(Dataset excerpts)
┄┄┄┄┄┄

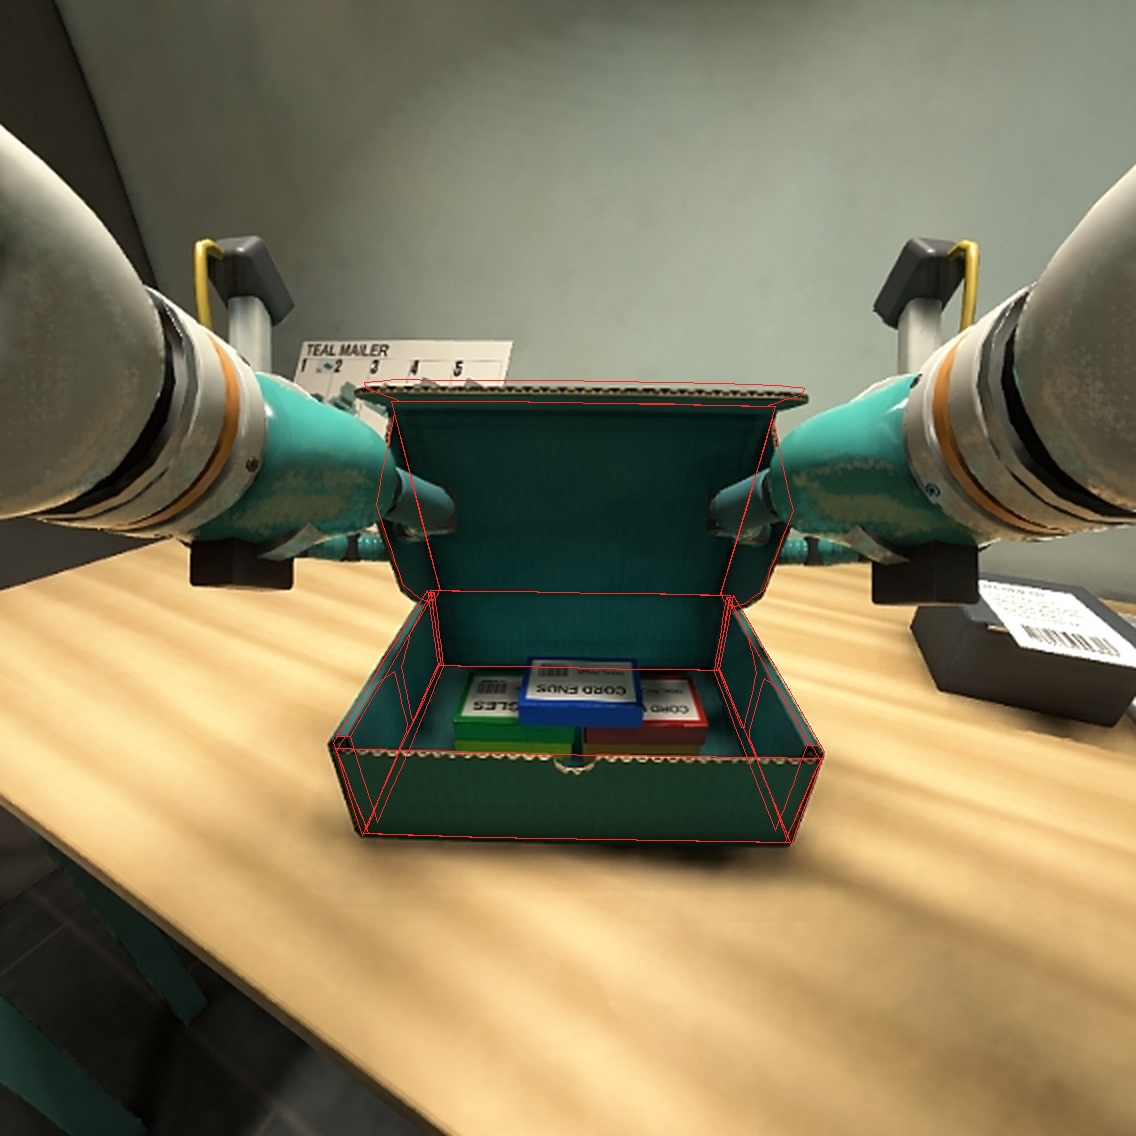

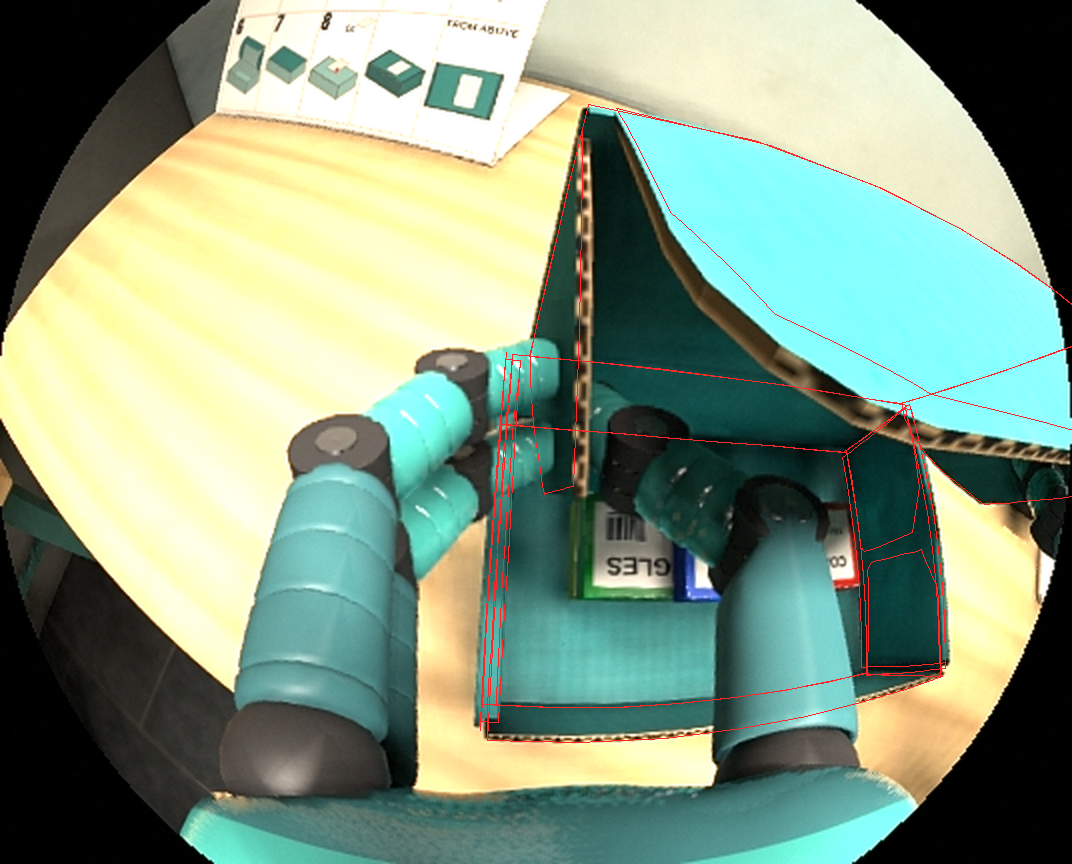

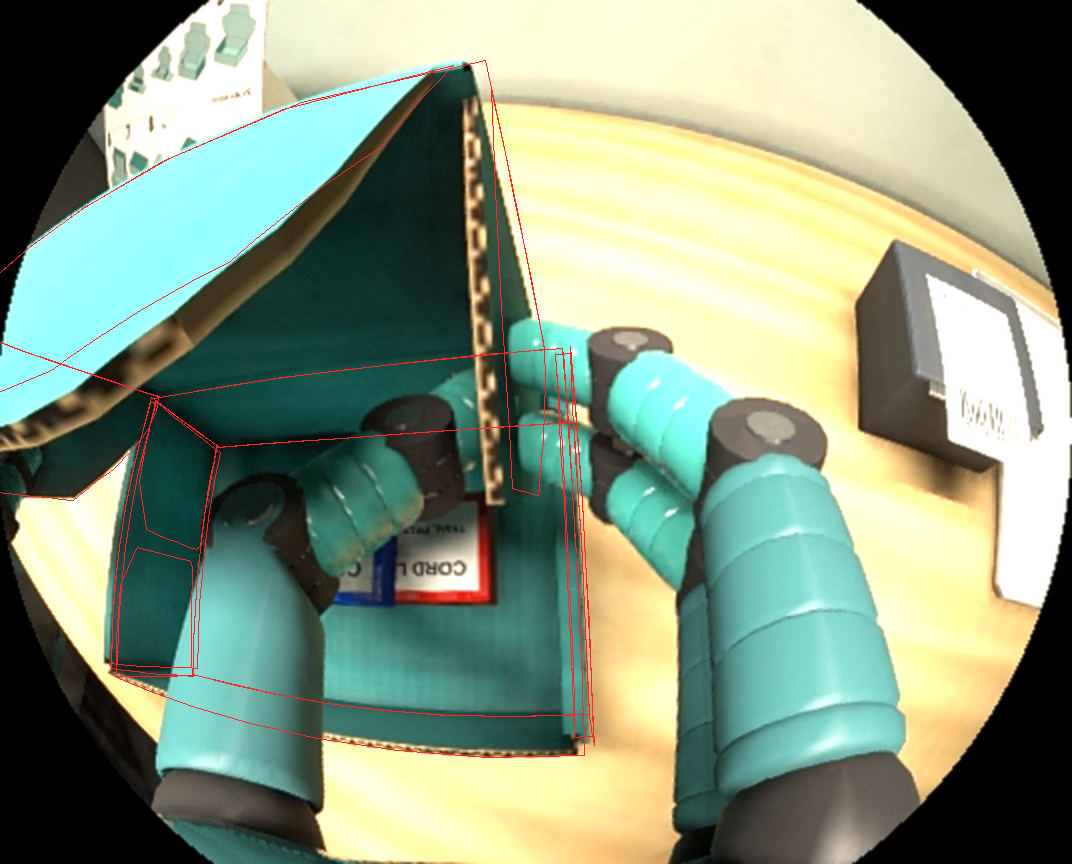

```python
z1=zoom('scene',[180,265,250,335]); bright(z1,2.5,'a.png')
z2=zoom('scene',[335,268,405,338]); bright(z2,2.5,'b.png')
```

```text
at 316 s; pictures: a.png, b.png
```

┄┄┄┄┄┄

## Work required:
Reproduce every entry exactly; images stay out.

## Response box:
```python
z1=zoom('scene',[180,265,250,335]); bright(z1,2.5,'a.png')
z2=zoom('scene',[335,268,405,338]); bright(z2,2.5,'b.png')
```

```text
at 316 s; pictures: a.png, b.png
```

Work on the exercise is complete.